Fremd sein, fremd bleiben

Einfühlung ist nicht billig zu haben: Die Brüder Fosco und Donatello Dubini folgen in ihrem Roadmovie und Kammerspiel, ihrem fikionalen, ihrem dokumentarischen Film der Schweizer Schriftstellerin Annemarie Schwarzenbach und der Ethnologin Ella Maillart ins Afghanistan der Vierzigerjahre

von CLAUDIA LENSSEN

Jeanette Hain als Annemarie Schwarzenbach: im Gewand eines jungen Orientalen wie hingegossen an einer Mauer irgendwo im archaischen Zentralasien. Der Papyrus glimmt zwischen den Fingern, der Blick geht nach innen in die drogenumrauschte Schwermut. Nina Petri in der Rolle der Ella Maillart: eine schmale Silhouette in eleganten englischen Hosen, die sich zu Frauen und Kindern eines Nomadenstamms hockt, den Kontakt mit ihnen sucht.

Immer wieder scheint Fosco und Donatello Dubinis Film stillzustehen, wird die langsame Fahrt des schwarzen Fords, mit dem die Frauen quer durchs Breitwandformat wie attraktive Fremdkörper in der gelb glühenden Wüstenlandschaft unterwegs sind, unterbrochen, verharren die Bilder in Tableaux vivants.

Fremdsein, Fremdbleiben durchzieht „Die Reise nach Kafiristan“ als emotionaler Grundton und filmisches Prinzip. Die seit zwanzig Jahren kooperierenden Dokumentarfilmbrüder Dubini haben die historische Forschungsreise der Schriftstellerin Annemarie Schwarzenbach und der Ethnologin Ella Maillart bewusst zwischen fiktionalem und dokumentarischem Film angelegt. Weder ist ein klassischer Kulturfilm entstanden, der dem Finger auf der Landkarte folgt, noch ein Melodram à la „Jenseits von Afrika“. Anstelle von illusionärer Spielfilmdramaturgie haben sich die Filmemacher fürs gestische Andeuten, fürs episodische Erzählen, für den asynkopischen Rhythmus aus Roadmovie und Kammerspiel (im Zelt, an einer Grenzstation, bei einem persischen Botschafterempfang) entschieden. Einfühlung ist nicht billig zu haben, wenn zwei extreme Charakterköpfe ein unerreichbares Ziel verfolgen und erst im Verlauf der Reise erkennen, das sie vor sich selbst auf der Flucht sind.
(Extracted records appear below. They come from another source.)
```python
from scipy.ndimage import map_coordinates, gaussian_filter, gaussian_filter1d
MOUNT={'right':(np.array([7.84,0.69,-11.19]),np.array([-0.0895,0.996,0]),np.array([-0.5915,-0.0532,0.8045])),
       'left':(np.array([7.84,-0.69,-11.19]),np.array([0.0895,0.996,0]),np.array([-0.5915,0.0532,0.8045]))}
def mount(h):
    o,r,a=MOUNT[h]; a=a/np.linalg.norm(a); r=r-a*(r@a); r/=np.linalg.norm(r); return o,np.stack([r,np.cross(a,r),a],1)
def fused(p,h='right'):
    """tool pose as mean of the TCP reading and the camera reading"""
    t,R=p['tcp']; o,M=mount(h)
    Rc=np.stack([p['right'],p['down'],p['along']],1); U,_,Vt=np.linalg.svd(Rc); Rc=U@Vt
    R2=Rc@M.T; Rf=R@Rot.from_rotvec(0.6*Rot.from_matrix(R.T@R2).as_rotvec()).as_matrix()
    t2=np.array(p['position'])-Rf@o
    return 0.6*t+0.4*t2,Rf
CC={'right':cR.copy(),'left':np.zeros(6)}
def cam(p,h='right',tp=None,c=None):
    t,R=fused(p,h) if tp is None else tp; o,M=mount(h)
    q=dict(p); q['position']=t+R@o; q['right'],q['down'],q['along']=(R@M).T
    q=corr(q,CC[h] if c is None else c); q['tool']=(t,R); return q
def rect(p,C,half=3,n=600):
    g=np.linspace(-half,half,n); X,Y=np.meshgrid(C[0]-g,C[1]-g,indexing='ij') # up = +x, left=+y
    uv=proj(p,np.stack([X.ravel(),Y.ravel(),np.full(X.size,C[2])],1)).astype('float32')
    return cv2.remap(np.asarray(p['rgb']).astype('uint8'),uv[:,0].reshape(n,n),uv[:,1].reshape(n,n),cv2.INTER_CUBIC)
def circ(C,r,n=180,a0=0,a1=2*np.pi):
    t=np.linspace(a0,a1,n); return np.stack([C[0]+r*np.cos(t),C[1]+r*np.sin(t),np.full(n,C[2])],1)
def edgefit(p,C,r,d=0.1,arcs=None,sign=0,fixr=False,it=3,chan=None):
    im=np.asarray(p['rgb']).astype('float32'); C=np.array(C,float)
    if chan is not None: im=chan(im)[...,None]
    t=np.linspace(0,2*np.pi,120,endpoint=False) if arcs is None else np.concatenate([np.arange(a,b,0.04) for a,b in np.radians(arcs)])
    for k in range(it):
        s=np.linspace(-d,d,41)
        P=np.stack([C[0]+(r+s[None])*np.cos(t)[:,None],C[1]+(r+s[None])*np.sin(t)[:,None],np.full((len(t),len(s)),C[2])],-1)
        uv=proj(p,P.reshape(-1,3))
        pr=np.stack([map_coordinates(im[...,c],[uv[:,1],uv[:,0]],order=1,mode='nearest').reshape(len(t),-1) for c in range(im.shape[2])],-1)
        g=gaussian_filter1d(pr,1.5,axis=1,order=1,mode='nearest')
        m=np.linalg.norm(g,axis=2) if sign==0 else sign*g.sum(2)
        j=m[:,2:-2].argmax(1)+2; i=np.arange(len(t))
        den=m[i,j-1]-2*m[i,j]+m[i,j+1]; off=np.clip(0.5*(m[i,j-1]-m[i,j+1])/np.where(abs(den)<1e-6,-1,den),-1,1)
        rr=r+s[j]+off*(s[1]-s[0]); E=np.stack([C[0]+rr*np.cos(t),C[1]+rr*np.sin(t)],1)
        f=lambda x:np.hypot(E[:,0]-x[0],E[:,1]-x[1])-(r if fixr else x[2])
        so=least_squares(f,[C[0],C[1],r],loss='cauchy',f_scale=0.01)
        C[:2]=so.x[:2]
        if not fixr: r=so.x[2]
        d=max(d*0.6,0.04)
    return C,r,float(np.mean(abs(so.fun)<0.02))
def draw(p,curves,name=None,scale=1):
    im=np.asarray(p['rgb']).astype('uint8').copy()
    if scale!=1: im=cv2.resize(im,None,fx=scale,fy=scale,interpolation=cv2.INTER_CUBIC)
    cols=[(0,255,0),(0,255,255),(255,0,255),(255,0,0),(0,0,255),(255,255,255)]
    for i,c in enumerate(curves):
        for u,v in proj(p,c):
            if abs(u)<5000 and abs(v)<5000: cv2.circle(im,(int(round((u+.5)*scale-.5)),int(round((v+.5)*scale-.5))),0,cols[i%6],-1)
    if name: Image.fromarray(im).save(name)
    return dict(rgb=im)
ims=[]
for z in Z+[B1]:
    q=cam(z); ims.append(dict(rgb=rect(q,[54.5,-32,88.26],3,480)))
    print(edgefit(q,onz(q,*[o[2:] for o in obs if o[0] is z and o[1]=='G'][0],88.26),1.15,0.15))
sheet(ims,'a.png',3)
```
In zahlreichen, skeptischen Artikeln für Zeitungen ihrer Schweizer Heimat verarbeitete die Schwarzenbach ihre Eindrücke literarisch (nachzulesen unter anderem in „Alle Wege sind offen“, Lenos Verlag, Basel, 2000). Die äußere Reise- und Erkenntnisbewegung über den Balkan, die Türkei und Persien sollte 1939/40 Richtung Kafiristan führen, ein mythisches Hochland in Afghanistan, in dem die Maillart Zeitgeist-infiziert nach Urariern suchte, während die melancholische Morphinistin Schwarzenbach – eine hellsichtige Gegnerin der Nazis und Freundin von Erika und Klaus Mann – auch in der Fremde nicht von den Bildern deprimierender Unterdrückung loskam, vor allem wenn sie über das Los der orientalischen Frauen schrieb. Die Autofahrten in der komfortablen Ford-Kabine, die alle Utensilien gehobener Reisekultur beherbergt und vor deren Fenstern der Orient wie im Kino vorüberzieht, bringt die Frauen einander nah, eine Liebesgeschichte zwischen ihnen bleibt unausgesprochen.

„Die Reise nach Kafiristan“ wäre eine klassische deutsche Reise durch Seelenlandschaften, böte der Film nicht Landschaftsbilder von überwältigender Schönheit, für die der Kameramann Andreas Käli zu Recht ausgezeichnet wurde. Gedreht wurde, als die Taliban herrschten, vornehmlich in Tadschikistan und Usbekistan. Nicht konkrete Grenzen und Schlagbäume sind das Thema, das macht den Reichtum des Films aus.

„Die Reise nach Kafiristan“. Regie: Fosco und Donatello Dubini. Mit Jeanette Hain, Nina Petri u. a., Deutschland, Schweiz, Niederlande 2001, 100 Min.